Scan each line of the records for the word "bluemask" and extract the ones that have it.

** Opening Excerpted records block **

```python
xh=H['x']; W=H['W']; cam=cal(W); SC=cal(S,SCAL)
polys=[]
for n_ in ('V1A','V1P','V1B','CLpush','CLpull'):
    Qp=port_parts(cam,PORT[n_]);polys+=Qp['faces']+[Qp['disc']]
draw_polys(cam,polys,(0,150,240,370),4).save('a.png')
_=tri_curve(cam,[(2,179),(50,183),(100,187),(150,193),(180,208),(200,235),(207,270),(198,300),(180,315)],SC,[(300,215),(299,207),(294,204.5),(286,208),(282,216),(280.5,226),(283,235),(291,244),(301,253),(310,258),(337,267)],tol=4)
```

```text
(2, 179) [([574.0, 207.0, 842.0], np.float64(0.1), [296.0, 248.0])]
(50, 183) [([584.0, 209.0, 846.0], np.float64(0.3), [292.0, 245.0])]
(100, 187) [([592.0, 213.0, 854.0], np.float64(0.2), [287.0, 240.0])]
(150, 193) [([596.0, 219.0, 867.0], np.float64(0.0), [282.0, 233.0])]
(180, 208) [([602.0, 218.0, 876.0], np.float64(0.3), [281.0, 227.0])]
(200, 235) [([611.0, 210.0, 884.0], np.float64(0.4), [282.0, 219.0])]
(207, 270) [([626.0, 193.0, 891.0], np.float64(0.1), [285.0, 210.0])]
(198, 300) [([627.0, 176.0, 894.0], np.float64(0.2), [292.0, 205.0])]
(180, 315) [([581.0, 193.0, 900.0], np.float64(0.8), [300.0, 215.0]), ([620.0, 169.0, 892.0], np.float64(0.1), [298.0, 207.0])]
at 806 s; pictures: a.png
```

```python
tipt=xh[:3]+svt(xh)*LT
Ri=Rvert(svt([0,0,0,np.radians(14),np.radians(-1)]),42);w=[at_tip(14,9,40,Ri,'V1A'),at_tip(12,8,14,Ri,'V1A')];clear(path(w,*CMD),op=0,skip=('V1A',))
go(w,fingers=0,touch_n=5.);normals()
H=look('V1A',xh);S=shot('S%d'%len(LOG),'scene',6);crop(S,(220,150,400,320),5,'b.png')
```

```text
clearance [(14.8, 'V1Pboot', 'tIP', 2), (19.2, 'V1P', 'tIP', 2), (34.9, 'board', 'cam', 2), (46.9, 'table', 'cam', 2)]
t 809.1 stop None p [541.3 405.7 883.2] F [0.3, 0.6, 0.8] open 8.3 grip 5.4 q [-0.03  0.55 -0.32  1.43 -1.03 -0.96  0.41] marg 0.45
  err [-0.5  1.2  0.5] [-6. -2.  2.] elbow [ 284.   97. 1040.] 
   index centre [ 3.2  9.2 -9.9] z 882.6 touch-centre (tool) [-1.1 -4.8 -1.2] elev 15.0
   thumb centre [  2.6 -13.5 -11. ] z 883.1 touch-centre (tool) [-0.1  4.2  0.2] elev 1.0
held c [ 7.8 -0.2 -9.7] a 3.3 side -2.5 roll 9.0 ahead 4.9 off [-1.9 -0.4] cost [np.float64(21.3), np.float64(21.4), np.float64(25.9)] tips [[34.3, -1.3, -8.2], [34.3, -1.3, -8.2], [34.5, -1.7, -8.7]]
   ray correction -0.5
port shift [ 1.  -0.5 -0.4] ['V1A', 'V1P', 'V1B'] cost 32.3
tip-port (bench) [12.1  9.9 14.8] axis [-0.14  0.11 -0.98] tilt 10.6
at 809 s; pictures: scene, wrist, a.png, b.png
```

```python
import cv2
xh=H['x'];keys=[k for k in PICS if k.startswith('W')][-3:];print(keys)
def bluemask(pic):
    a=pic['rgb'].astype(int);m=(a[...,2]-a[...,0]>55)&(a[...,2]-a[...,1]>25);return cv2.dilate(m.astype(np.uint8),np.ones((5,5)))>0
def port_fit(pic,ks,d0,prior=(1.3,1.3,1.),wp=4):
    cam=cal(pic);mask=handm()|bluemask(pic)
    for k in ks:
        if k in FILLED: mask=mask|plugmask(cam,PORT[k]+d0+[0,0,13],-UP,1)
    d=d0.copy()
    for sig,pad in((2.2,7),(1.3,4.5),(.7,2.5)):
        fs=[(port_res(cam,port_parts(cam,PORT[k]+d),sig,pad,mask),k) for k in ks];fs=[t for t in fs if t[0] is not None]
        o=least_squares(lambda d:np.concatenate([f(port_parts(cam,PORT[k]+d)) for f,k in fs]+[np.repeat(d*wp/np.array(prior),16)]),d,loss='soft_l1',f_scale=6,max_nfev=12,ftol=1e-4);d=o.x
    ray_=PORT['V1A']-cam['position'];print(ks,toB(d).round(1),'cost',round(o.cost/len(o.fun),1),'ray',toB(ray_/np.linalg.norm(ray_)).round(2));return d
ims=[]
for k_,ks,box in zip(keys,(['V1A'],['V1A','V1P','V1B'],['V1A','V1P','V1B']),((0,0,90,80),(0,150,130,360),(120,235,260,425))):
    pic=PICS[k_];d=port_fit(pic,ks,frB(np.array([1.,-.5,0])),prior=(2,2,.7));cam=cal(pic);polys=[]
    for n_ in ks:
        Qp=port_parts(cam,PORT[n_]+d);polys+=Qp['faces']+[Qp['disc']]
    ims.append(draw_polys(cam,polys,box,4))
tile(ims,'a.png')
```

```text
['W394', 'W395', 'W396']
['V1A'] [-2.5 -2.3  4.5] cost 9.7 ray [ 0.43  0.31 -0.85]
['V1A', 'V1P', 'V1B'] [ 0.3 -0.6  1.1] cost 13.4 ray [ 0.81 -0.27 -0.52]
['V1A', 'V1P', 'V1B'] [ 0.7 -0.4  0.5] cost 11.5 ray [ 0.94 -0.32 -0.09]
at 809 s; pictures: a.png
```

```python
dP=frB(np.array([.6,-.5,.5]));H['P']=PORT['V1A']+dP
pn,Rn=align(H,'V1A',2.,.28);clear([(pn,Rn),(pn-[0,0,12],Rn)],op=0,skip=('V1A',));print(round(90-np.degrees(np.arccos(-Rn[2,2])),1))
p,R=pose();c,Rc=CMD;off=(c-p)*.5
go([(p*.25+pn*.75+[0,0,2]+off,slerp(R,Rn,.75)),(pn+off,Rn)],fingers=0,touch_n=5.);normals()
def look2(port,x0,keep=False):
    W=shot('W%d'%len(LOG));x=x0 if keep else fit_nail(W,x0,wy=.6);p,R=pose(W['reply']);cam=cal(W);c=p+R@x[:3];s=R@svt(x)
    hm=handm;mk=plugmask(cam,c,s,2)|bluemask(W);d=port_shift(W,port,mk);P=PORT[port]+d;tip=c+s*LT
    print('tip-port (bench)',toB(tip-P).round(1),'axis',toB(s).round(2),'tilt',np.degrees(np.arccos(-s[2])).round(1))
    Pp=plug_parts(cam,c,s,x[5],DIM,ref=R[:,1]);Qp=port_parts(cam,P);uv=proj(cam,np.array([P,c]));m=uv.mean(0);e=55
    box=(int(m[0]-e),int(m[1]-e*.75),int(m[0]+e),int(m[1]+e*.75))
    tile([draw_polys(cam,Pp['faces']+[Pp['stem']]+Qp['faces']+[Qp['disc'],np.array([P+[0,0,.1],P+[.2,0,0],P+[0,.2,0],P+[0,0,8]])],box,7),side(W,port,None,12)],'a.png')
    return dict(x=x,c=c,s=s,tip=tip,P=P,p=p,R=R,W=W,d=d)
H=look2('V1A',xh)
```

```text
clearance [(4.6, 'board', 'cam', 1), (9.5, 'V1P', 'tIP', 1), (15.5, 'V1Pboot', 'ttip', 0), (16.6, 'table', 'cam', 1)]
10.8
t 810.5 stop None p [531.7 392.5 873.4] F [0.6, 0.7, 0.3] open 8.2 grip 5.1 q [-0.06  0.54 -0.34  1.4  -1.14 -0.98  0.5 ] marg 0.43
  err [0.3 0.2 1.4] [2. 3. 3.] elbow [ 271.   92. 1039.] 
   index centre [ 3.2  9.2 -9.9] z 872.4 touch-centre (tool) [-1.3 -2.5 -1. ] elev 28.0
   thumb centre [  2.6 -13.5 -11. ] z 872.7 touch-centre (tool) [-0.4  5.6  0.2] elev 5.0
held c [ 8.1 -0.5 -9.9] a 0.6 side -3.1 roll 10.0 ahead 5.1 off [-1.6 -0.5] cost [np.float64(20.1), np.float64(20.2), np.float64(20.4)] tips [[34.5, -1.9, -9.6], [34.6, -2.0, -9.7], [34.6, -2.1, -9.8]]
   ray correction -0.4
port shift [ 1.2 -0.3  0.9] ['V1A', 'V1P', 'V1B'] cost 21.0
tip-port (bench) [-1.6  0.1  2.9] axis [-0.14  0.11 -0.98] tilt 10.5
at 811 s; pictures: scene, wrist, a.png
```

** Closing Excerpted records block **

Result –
def bluemask(pic):
    cam=cal(pic);mask=handm()|bluemask(pic)
    hm=handm;mk=plugmask(cam,c,s,2)|bluemask(W);d=port_shift(W,port,mk);P=PORT[port]+d;tip=c+s*LT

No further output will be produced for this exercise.